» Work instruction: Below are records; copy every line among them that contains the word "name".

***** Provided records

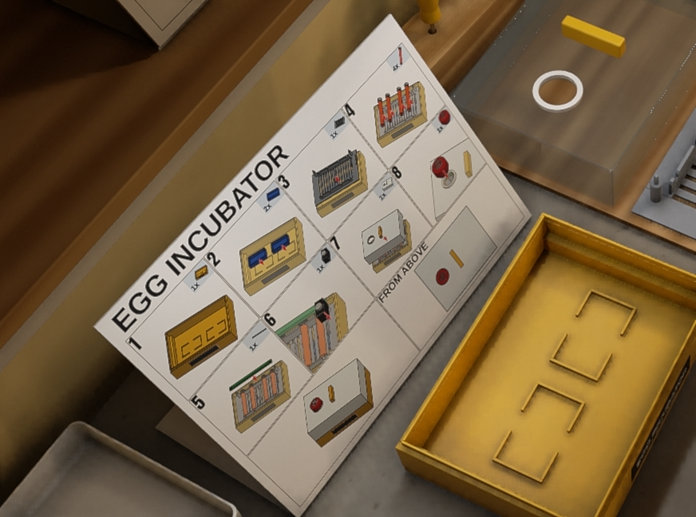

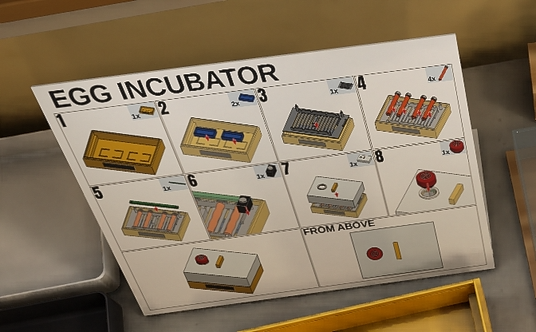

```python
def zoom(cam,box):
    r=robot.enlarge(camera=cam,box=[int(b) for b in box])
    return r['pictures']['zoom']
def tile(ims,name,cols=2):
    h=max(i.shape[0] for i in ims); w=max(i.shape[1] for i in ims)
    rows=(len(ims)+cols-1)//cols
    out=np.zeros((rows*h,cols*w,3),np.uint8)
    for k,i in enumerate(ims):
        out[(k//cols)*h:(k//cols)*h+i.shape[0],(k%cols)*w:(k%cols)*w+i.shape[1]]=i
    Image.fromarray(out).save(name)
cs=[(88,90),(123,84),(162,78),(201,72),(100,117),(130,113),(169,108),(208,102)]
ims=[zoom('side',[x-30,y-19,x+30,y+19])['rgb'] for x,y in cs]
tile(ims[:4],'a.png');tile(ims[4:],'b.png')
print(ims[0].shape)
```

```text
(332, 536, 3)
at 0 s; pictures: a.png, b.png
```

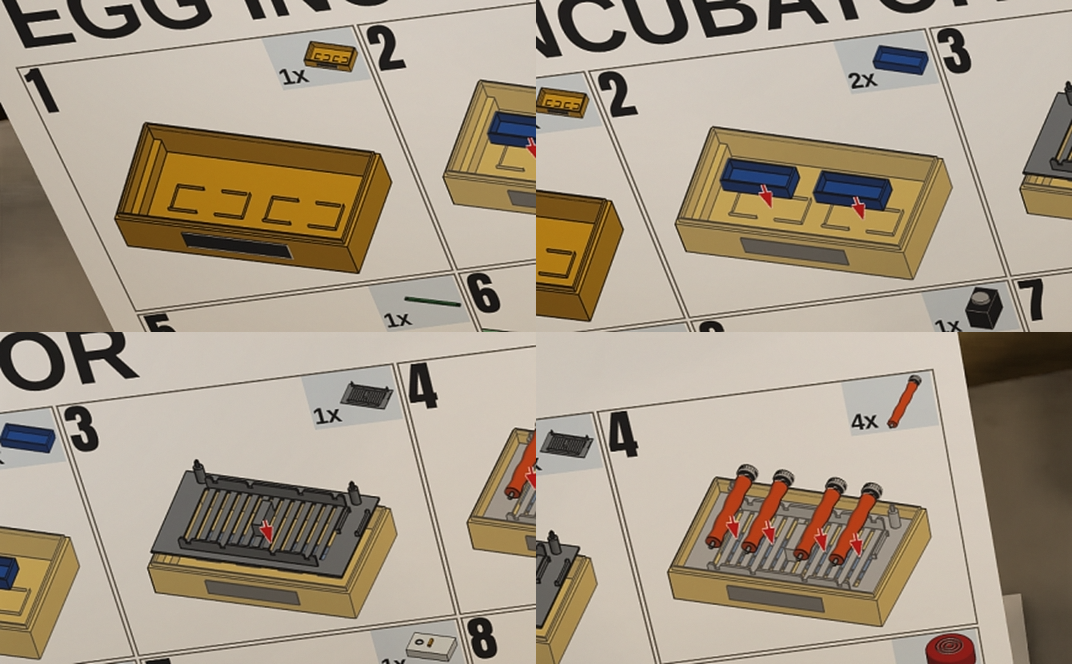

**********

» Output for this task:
def tile(ims,name,cols=2):
    Image.fromarray(out).save(name)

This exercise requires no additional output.